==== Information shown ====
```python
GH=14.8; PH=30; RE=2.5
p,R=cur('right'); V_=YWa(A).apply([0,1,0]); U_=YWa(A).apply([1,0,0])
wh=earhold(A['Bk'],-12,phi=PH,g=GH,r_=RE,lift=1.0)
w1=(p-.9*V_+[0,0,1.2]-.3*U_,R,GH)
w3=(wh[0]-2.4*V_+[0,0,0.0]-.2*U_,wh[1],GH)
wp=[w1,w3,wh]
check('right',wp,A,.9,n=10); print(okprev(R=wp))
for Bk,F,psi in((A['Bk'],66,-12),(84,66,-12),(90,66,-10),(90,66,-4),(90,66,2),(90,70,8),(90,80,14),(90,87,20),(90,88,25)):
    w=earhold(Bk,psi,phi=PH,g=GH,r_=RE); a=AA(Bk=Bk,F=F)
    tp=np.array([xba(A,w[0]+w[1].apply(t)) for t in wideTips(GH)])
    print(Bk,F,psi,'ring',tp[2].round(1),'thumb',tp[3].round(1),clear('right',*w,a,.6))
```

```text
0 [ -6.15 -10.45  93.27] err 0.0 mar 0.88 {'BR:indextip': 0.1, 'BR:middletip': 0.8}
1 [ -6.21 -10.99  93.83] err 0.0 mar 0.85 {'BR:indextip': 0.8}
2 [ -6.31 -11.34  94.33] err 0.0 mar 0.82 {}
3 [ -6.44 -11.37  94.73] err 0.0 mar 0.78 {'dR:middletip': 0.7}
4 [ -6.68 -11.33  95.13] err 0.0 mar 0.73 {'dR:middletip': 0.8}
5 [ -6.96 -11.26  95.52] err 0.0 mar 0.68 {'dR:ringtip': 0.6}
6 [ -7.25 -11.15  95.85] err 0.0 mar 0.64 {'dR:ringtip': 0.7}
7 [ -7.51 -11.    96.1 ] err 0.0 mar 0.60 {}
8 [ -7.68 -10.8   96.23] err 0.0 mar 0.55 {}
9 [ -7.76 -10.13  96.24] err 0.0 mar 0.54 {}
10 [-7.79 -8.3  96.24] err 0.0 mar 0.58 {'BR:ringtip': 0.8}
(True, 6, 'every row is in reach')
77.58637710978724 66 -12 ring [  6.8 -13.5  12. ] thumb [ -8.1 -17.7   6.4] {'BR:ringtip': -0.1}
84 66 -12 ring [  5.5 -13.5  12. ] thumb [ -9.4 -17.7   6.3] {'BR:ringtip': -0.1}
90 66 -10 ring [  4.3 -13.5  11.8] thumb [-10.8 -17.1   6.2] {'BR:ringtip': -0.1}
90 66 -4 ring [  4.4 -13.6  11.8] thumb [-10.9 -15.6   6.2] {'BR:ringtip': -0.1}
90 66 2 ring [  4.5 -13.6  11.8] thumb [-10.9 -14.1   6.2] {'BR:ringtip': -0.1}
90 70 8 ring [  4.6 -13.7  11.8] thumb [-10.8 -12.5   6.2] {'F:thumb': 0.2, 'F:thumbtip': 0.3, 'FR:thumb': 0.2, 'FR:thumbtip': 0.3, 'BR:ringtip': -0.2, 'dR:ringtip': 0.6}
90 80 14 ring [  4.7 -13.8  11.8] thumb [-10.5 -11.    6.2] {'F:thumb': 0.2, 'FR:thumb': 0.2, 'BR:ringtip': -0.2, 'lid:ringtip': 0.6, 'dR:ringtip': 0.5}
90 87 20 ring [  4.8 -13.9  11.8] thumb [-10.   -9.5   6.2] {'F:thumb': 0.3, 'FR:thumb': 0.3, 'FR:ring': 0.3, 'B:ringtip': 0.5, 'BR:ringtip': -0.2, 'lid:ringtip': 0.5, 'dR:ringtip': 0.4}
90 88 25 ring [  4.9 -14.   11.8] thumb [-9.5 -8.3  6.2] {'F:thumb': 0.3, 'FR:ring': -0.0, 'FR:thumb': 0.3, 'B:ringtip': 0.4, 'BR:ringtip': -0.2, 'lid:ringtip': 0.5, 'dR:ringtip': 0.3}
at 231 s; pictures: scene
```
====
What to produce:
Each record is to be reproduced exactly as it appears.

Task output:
```python
GH=14.8; PH=30; RE=2.5
p,R=cur('right'); V_=YWa(A).apply([0,1,0]); U_=YWa(A).apply([1,0,0])
wh=earhold(A['Bk'],-12,phi=PH,g=GH,r_=RE,lift=1.0)
w1=(p-.9*V_+[0,0,1.2]-.3*U_,R,GH)
w3=(wh[0]-2.4*V_+[0,0,0.0]-.2*U_,wh[1],GH)
wp=[w1,w3,wh]
check('right',wp,A,.9,n=10); print(okprev(R=wp))
for Bk,F,psi in((A['Bk'],66,-12),(84,66,-12),(90,66,-10),(90,66,-4),(90,66,2),(90,70,8),(90,80,14),(90,87,20),(90,88,25)):
    w=earhold(Bk,psi,phi=PH,g=GH,r_=RE); a=AA(Bk=Bk,F=F)
    tp=np.array([xba(A,w[0]+w[1].apply(t)) for t in wideTips(GH)])
    print(Bk,F,psi,'ring',tp[2].round(1),'thumb',tp[3].round(1),clear('right',*w,a,.6))
```

```text
0 [ -6.15 -10.45  93.27] err 0.0 mar 0.88 {'BR:indextip': 0.1, 'BR:middletip': 0.8}
1 [ -6.21 -10.99  93.83] err 0.0 mar 0.85 {'BR:indextip': 0.8}
2 [ -6.31 -11.34  94.33] err 0.0 mar 0.82 {}
3 [ -6.44 -11.37  94.73] err 0.0 mar 0.78 {'dR:middletip': 0.7}
4 [ -6.68 -11.33  95.13] err 0.0 mar 0.73 {'dR:middletip': 0.8}
5 [ -6.96 -11.26  95.52] err 0.0 mar 0.68 {'dR:ringtip': 0.6}
6 [ -7.25 -11.15  95.85] err 0.0 mar 0.64 {'dR:ringtip': 0.7}
7 [ -7.51 -11.    96.1 ] err 0.0 mar 0.60 {}
8 [ -7.68 -10.8   96.23] err 0.0 mar 0.55 {}
9 [ -7.76 -10.13  96.24] err 0.0 mar 0.54 {}
10 [-7.79 -8.3  96.24] err 0.0 mar 0.58 {'BR:ringtip': 0.8}
(True, 6, 'every row is in reach')
77.58637710978724 66 -12 ring [  6.8 -13.5  12. ] thumb [ -8.1 -17.7   6.4] {'BR:ringtip': -0.1}
84 66 -12 ring [  5.5 -13.5  12. ] thumb [ -9.4 -17.7   6.3] {'BR:ringtip': -0.1}
90 66 -10 ring [  4.3 -13.5  11.8] thumb [-10.8 -17.1   6.2] {'BR:ringtip': -0.1}
90 66 -4 ring [  4.4 -13.6  11.8] thumb [-10.9 -15.6   6.2] {'BR:ringtip': -0.1}
90 66 2 ring [  4.5 -13.6  11.8] thumb [-10.9 -14.1   6.2] {'BR:ringtip': -0.1}
90 70 8 ring [  4.6 -13.7  11.8] thumb [-10.8 -12.5   6.2] {'F:thumb': 0.2, 'F:thumbtip': 0.3, 'FR:thumb': 0.2, 'FR:thumbtip': 0.3, 'BR:ringtip': -0.2, 'dR:ringtip': 0.6}
90 80 14 ring [  4.7 -13.8  11.8] thumb [-10.5 -11.    6.2] {'F:thumb': 0.2, 'FR:thumb': 0.2, 'BR:ringtip': -0.2, 'lid:ringtip': 0.6, 'dR:ringtip': 0.5}
90 87 20 ring [  4.8 -13.9  11.8] thumb [-10.   -9.5   6.2] {'F:thumb': 0.3, 'FR:thumb': 0.3, 'FR:ring': 0.3, 'B:ringtip': 0.5, 'BR:ringtip': -0.2, 'lid:ringtip': 0.5, 'dR:ringtip': 0.4}
90 88 25 ring [  4.9 -14.   11.8] thumb [-9.5 -8.3  6.2] {'F:thumb': 0.3, 'FR:ring': -0.0, 'FR:thumb': 0.3, 'B:ringtip': 0.4, 'BR:ringtip': -0.2, 'lid:ringtip': 0.5, 'dR:ringtip': 0.3}
at 231 s; pictures: scene
```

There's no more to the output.